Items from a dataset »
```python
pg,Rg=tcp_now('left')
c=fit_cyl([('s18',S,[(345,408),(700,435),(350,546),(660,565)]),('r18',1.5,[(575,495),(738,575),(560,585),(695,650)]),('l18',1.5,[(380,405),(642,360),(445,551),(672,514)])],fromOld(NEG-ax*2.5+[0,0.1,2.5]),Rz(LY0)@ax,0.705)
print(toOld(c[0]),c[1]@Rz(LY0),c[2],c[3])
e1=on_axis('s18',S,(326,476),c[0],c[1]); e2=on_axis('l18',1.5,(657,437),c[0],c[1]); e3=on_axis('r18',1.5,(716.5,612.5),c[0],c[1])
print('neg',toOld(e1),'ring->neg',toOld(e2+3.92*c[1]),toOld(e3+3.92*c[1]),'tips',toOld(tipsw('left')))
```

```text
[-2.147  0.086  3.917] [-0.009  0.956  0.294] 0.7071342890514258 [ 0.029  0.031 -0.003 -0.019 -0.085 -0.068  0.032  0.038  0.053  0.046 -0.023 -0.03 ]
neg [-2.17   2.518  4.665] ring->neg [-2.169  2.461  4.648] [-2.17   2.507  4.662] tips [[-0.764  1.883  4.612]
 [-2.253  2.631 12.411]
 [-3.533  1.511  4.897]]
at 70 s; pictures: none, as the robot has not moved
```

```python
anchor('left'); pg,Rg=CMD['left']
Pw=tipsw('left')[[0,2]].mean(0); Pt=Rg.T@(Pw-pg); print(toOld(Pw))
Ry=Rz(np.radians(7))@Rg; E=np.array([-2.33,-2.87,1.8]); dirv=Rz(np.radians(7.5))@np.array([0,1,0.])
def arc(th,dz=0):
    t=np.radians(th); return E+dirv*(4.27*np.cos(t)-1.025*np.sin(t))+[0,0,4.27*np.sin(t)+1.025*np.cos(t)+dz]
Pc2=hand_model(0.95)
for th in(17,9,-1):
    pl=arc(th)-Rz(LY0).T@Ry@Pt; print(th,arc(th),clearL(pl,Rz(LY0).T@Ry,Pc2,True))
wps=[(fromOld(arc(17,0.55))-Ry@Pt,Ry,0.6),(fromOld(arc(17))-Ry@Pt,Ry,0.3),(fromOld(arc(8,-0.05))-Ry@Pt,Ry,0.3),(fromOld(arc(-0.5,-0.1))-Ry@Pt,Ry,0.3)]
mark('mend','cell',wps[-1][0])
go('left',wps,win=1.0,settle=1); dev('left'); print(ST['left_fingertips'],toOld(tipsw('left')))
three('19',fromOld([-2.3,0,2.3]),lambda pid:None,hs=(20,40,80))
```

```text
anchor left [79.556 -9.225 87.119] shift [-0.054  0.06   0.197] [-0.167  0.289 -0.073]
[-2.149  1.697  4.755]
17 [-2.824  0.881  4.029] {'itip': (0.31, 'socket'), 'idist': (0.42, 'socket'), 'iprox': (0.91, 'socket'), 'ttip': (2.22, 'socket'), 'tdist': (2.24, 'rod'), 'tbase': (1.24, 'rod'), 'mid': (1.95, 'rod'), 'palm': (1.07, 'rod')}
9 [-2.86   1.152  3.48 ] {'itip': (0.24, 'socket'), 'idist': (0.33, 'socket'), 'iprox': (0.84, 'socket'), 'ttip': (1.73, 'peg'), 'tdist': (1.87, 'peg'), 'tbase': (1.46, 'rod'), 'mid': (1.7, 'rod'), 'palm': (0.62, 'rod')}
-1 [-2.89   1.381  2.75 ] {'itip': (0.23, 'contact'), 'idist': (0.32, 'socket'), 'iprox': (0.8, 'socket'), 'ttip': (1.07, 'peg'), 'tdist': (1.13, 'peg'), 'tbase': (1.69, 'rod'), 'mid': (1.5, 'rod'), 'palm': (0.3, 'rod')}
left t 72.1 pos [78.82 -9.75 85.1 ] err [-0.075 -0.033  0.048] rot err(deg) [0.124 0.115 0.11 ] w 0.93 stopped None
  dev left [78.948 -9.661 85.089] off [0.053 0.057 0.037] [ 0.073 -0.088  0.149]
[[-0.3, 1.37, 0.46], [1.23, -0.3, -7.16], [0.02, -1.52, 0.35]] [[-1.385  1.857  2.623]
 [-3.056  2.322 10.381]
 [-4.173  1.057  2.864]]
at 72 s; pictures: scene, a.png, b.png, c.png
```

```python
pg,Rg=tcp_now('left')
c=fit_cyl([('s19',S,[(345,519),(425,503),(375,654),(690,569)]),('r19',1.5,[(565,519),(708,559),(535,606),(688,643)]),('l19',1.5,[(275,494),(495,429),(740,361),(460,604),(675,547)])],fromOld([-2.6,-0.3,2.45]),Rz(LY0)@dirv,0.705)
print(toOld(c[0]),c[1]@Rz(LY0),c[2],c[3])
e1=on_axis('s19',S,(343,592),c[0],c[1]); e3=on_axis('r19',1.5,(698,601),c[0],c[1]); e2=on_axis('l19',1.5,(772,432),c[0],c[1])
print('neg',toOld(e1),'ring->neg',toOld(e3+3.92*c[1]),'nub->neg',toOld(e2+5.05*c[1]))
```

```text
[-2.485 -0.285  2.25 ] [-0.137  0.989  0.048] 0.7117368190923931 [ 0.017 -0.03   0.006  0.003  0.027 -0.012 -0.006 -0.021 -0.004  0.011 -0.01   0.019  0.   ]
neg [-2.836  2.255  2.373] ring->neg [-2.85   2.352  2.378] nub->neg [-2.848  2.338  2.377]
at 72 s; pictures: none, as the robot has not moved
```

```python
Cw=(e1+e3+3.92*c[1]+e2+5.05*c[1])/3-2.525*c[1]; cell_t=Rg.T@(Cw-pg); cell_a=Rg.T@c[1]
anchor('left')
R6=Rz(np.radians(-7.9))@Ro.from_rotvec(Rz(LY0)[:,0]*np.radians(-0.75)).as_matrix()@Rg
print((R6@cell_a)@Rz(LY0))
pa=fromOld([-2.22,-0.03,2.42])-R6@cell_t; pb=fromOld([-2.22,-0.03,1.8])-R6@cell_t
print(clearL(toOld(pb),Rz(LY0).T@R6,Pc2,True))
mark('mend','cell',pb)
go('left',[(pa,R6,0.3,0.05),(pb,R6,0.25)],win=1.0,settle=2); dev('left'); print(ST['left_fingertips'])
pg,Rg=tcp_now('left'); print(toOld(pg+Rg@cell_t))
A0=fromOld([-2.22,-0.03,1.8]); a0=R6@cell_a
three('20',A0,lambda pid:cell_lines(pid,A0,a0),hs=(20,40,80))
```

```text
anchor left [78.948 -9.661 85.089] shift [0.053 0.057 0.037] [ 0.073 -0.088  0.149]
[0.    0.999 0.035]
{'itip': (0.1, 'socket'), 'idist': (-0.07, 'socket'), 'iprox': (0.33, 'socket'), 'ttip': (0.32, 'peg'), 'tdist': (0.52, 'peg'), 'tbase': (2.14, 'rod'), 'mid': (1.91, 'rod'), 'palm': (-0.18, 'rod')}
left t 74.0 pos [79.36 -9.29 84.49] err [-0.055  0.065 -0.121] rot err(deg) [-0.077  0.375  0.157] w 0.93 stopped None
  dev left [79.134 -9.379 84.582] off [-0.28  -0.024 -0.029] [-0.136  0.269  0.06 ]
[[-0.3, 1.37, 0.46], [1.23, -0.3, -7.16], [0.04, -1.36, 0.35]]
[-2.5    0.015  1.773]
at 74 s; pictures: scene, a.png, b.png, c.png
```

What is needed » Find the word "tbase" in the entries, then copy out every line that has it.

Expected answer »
17 [-2.824  0.881  4.029] {'itip': (0.31, 'socket'), 'idist': (0.42, 'socket'), 'iprox': (0.91, 'socket'), 'ttip': (2.22, 'socket'), 'tdist': (2.24, 'rod'), 'tbase': (1.24, 'rod'), 'mid': (1.95, 'rod'), 'palm': (1.07, 'rod')}
9 [-2.86   1.152  3.48 ] {'itip': (0.24, 'socket'), 'idist': (0.33, 'socket'), 'iprox': (0.84, 'socket'), 'ttip': (1.73, 'peg'), 'tdist': (1.87, 'peg'), 'tbase': (1.46, 'rod'), 'mid': (1.7, 'rod'), 'palm': (0.62, 'rod')}
-1 [-2.89   1.381  2.75 ] {'itip': (0.23, 'contact'), 'idist': (0.32, 'socket'), 'iprox': (0.8, 'socket'), 'ttip': (1.07, 'peg'), 'tdist': (1.13, 'peg'), 'tbase': (1.69, 'rod'), 'mid': (1.5, 'rod'), 'palm': (0.3, 'rod')}
{'itip': (0.1, 'socket'), 'idist': (-0.07, 'socket'), 'iprox': (0.33, 'socket'), 'ttip': (0.32, 'peg'), 'tdist': (0.52, 'peg'), 'tbase': (2.14, 'rod'), 'mid': (1.91, 'rod'), 'palm': (-0.18, 'rod')}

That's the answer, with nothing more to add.